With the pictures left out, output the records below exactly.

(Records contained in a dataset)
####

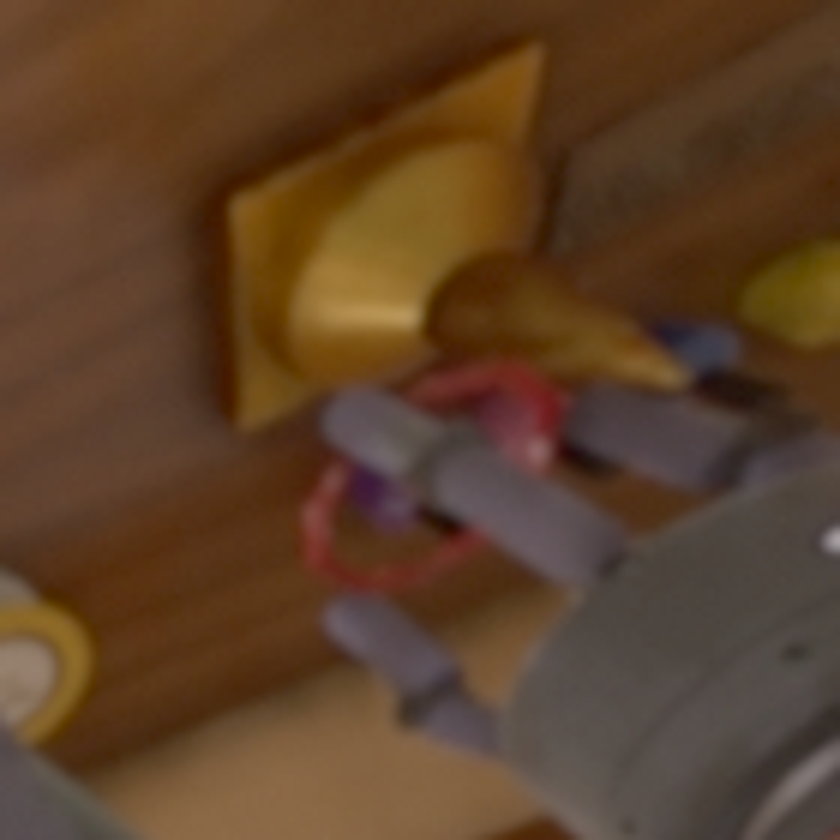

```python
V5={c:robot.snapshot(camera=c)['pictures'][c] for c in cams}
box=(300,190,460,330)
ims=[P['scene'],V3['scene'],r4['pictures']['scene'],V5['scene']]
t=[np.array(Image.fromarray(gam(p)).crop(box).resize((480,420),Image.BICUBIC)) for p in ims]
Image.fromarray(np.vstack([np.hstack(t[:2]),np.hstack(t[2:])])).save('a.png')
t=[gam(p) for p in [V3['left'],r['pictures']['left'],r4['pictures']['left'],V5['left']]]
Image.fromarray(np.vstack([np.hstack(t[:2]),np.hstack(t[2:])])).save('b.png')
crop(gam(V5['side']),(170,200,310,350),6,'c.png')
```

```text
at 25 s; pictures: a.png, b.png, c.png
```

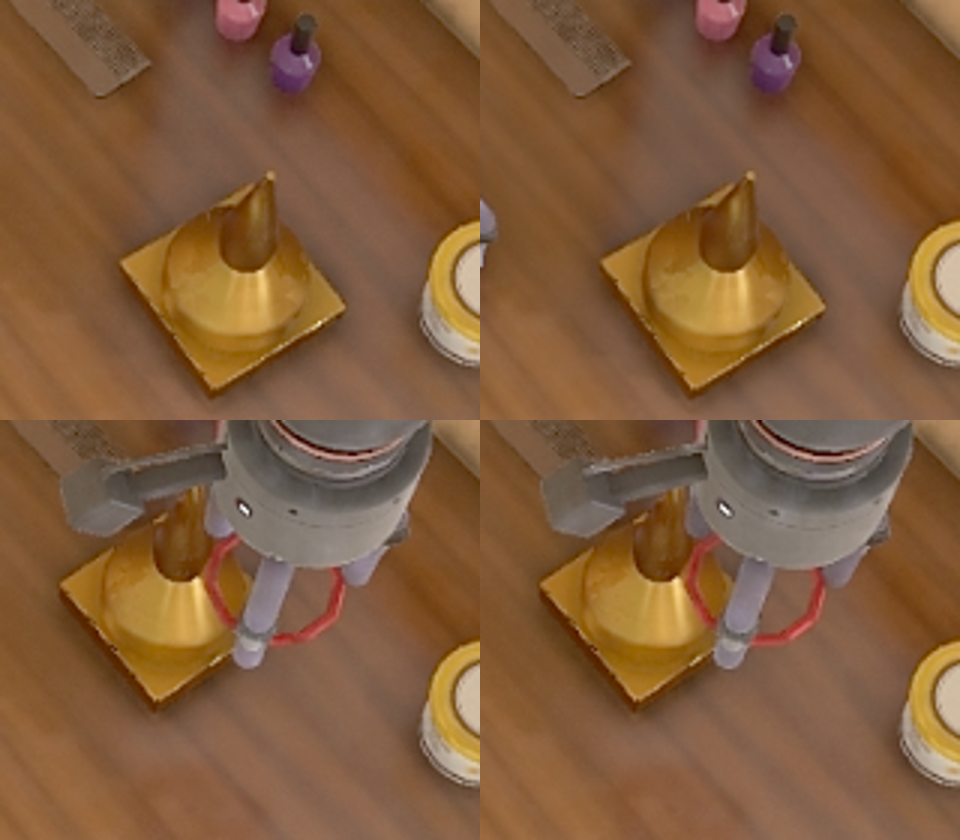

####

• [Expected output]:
```python
V5={c:robot.snapshot(camera=c)['pictures'][c] for c in cams}
box=(300,190,460,330)
ims=[P['scene'],V3['scene'],r4['pictures']['scene'],V5['scene']]
t=[np.array(Image.fromarray(gam(p)).crop(box).resize((480,420),Image.BICUBIC)) for p in ims]
Image.fromarray(np.vstack([np.hstack(t[:2]),np.hstack(t[2:])])).save('a.png')
t=[gam(p) for p in [V3['left'],r['pictures']['left'],r4['pictures']['left'],V5['left']]]
Image.fromarray(np.vstack([np.hstack(t[:2]),np.hstack(t[2:])])).save('b.png')
crop(gam(V5['side']),(170,200,310,350),6,'c.png')
```

```text
at 25 s; pictures: a.png, b.png, c.png
```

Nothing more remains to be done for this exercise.